Moving to a new community (part 3)

A city made of bricks built by children, "Project Morrinho" is an ever-growing social project that takes the form of a miniature city built by young people in Rio de Janeiro from brick, paint, and other found materials inspired by the landscape, architecture and everyday life of the favelas that span the city. The openings look a bit like form fields on a website form.
Photograph: “Project Morrinho at Night” by Alan Levine. CC-BY 2.0

In this post I’ll show how easy it is to install the Reclaim Hosting community site template. Then, I’ll demonstrate with a couple screenshots how simple it is to populate a community site with student and staff work.

Getting an empty community site installed is done in a flash. But first, folks will need to submit a support ticket to Reclaim Hosting to have the community template added to their WordPress Installation form. Once that is done, the rest is pretty automatic.
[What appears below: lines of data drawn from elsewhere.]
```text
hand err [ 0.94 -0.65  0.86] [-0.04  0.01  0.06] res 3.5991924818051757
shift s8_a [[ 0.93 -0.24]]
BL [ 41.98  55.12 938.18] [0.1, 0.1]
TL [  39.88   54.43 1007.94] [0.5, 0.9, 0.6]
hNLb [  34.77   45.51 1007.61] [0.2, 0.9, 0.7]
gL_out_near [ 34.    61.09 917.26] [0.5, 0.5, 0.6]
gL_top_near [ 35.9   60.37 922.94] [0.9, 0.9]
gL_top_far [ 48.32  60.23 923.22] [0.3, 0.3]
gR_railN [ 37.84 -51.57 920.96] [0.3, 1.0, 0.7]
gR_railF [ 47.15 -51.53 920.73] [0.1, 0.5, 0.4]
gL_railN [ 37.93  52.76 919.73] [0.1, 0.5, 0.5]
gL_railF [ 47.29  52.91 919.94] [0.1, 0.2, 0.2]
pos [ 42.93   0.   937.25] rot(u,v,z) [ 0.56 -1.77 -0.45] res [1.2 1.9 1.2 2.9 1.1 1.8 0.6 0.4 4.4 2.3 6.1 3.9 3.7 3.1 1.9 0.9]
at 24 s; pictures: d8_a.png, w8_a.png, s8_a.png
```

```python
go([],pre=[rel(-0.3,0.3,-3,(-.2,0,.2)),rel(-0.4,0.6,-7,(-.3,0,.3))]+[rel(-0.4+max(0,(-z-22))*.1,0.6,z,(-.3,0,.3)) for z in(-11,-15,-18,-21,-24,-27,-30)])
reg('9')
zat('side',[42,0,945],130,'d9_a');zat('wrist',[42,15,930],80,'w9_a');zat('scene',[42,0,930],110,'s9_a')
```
With the template added, you’ll see an additional option (actually a radio button) in the WordPress installer:

screen capture of the WordPress installer form. the WordPress Version field is depicted, with a "Content" radio button with two options - a clean install, or a Domains Community Site

In my case, I want to start working on a development subdomain. Once I’m sure everything is ready, I can easily move it into a production spot. For me, that final spot will be community.bergbuilds.domains. But for now, I’ll be working at dev.community.bergbuilds.domains. If you need some guidance on setting up subdomains, please visit this handy guide from Reclaim Hosting’s support docs: https://support.reclaimhosting.com/hc/en-us/articles/1500013046121-Creating-and-Managing-Subdomains

As configured, anyone should be able to submit a website to the Community site through a form. These submissions will be moderated, and will need to be approved by an administrator. If you expect to have two or more administrators, my recommendation is to create multiple admin accounts within the WordPress Users feature. But if you have a single shared administrator user and password, this will be set, at least initially, here.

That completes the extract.